中國畫史研究需要不同的視野

中國畫史研究需要不同的視野

高居翰(1926—2014)

高居翰,一位被譽為“最瞭解17世紀中國繪畫的美國人”,當地時間2月14日下午2點在美國加利福尼亞伯克利家中去世,享年88歲。這位生於加利福尼亞福特布萊格的研究中國美術史的學者,留給世人的是一系列的中國美術史研究著作和他的藝術講座視頻。

在2013年12月12日的一篇博客中他寫道:“並不是我害怕死亡這件事,我害怕的是能力的喪失——不能寫博客,不能散步,不能與親人朋友聊天,不能繼續我的工作,尤其是做視頻講座,這是我晚年的主要工作。”這也是他倒數第二篇博客。似乎在他的生命中,工作永遠是最重要的,正如中國人民大學藝術學院教授陳傳席談及他所認識的高居翰時所說:“他就是個著作狂。”

“異端者立場”的藝術研究之路

高居翰,1950年獲加利福尼亞大學伯克利分校東方語言學士學位,1952年、1958年分獲密歇根Ann Arbor大學藝術史系碩士、博士學位,師從已故知名學者羅樾(Max Loehr)修習中國藝術史;1954年至1955年獲得富布賴特獎學金,在京都大學師從島田修二郎;1956年在斯德哥爾摩協助喜龍仁編寫其七卷本《中國繪畫:大師與法則》。正是基於紮實的學術訓練,高居翰一步步走進了中國美術史,並由此終身與中國美術結緣。

回到美國後,他在華盛頓弗利爾美術館擔任中國部主任到1965年。之後到1994年,一直在美國加利福尼亞大學伯克利分校任藝術史教授。這期間,他曾經謝絕哈佛大學給他最高等級的“大學教授”的聘任,如同他對研究中國美術史的選擇一樣,他選擇了回到母校,也許正因為他一以貫之的執著,才讓他在西方研究中國美術史的學者中脫穎而出,自成一家。1995年,全美藝術學院協會授予他藝術史教學終身成就獎,該協會在2004年還為他舉辦了傑出學者專場研討會, 2007年則授予他藝術寫作終身成就獎。

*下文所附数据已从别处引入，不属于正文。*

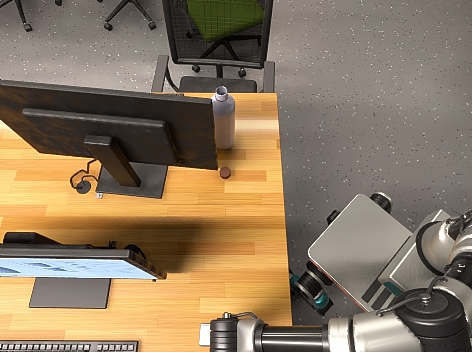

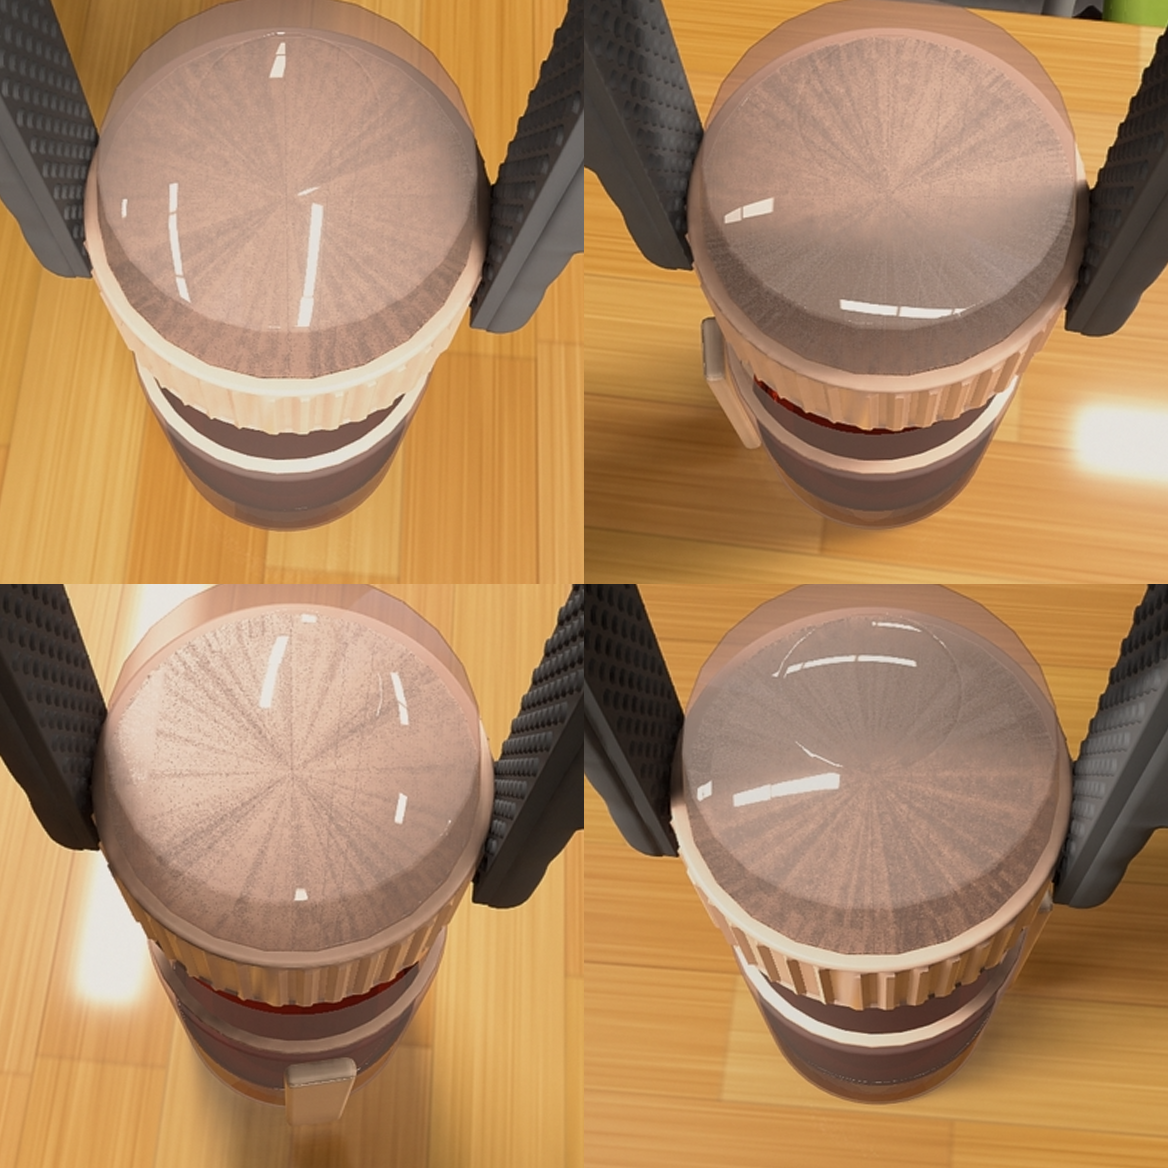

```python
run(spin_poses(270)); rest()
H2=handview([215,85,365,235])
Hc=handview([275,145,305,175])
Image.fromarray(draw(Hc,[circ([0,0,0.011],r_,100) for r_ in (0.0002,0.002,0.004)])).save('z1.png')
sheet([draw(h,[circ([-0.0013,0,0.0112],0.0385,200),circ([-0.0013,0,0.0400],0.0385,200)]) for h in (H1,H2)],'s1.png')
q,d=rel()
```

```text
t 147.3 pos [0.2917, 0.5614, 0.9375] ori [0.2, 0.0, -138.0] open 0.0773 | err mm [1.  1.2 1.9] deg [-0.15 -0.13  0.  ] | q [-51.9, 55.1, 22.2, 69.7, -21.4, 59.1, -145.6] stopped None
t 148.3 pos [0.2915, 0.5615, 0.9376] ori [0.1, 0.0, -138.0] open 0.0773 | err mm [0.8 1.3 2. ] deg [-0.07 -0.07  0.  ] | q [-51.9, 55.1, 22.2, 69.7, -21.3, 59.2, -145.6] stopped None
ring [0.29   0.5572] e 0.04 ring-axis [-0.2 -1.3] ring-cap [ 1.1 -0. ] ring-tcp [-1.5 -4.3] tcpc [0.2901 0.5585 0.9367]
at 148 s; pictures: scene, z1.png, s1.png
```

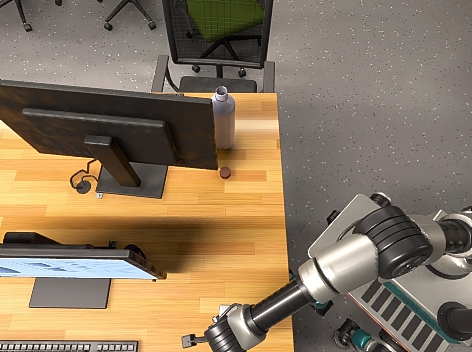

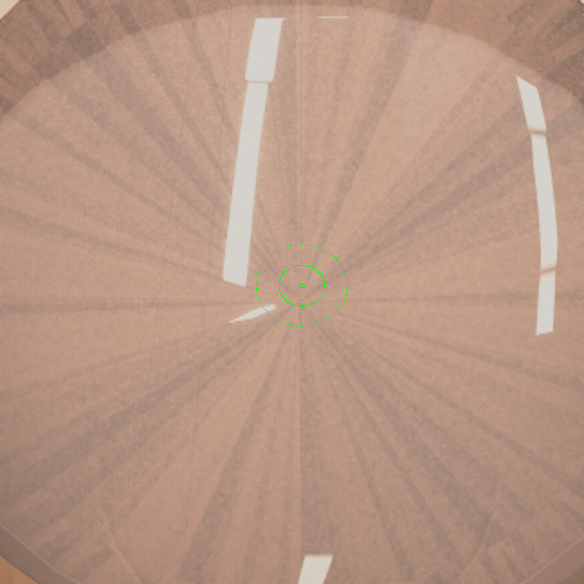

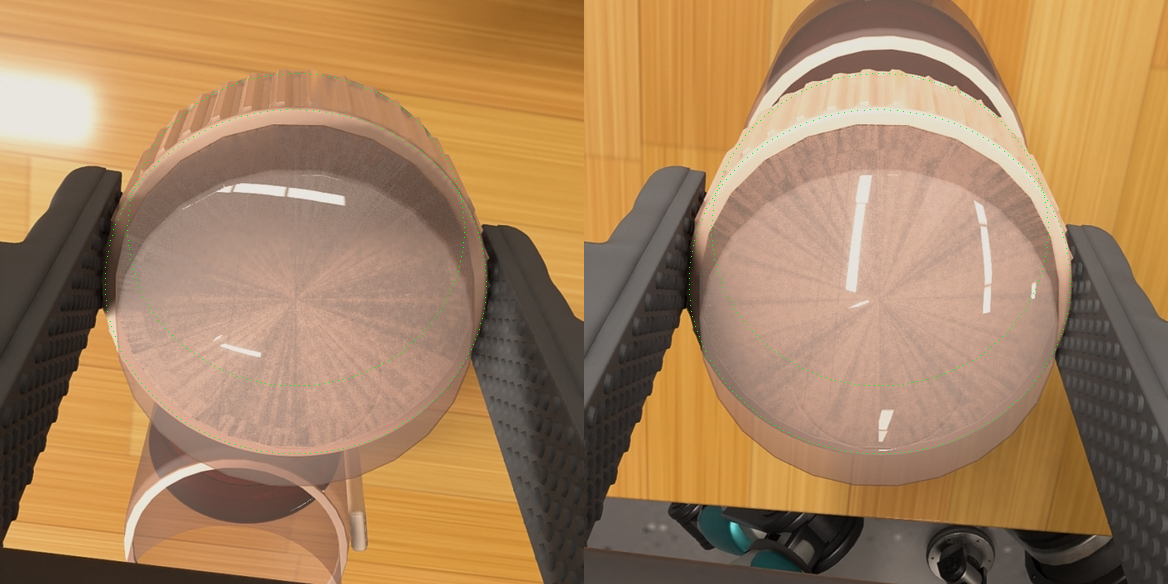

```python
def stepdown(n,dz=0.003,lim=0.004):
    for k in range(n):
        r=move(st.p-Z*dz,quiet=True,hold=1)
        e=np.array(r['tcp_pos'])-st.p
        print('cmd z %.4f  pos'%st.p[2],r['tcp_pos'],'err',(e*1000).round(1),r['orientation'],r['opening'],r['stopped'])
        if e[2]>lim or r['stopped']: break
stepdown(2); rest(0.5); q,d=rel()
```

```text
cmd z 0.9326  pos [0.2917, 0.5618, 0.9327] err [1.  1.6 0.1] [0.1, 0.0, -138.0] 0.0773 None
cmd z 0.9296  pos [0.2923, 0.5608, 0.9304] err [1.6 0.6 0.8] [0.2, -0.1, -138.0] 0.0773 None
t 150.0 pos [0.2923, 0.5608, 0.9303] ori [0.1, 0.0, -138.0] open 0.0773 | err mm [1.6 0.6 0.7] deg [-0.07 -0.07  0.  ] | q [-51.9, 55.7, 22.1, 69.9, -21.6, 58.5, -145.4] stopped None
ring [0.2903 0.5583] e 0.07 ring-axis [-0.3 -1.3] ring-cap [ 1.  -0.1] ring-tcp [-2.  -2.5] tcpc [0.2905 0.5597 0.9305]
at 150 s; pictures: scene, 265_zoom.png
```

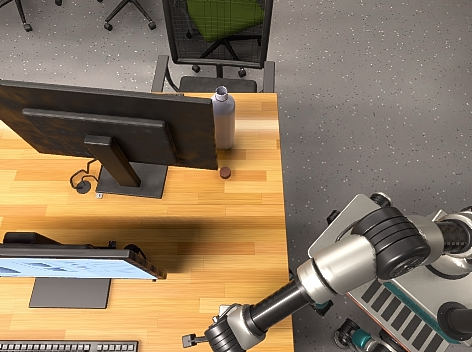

這個藝術寫作終身成就獎,對高居翰可謂實至名歸。在他的重要作品中,有1960年的《中國繪畫》、1980年的《中國古畫索引:唐、宋、元部分》及諸多重要的展覽圖錄。這些費心費神的資料,展示了他作為一名學者踏實的治學精神。此外,1978年至1979年,高居翰受哈佛大學的諾頓講座之邀,以明清之際的藝術史為題,發表研究和心得,後整理成《氣勢撼人:十七世紀中國繪畫中的自然與風格》一書,該書曾被全美藝術學院聯會選為1982年年度最佳藝術史著作。美國普林斯頓大學藝術史教授、大都會博物館東方部主任方聞也認為,此書是目前為止有關17世紀中國繪畫論著中最具震撼力的一本。1991年,高居翰又受紐約哥倫比亞大學班普頓講座之邀開講,《畫家生涯:傳統中國畫家的生活與工作》便是整理後的學術成果。這兩部書引進中國後,均對中國的美術史研究產生了極大的觸動。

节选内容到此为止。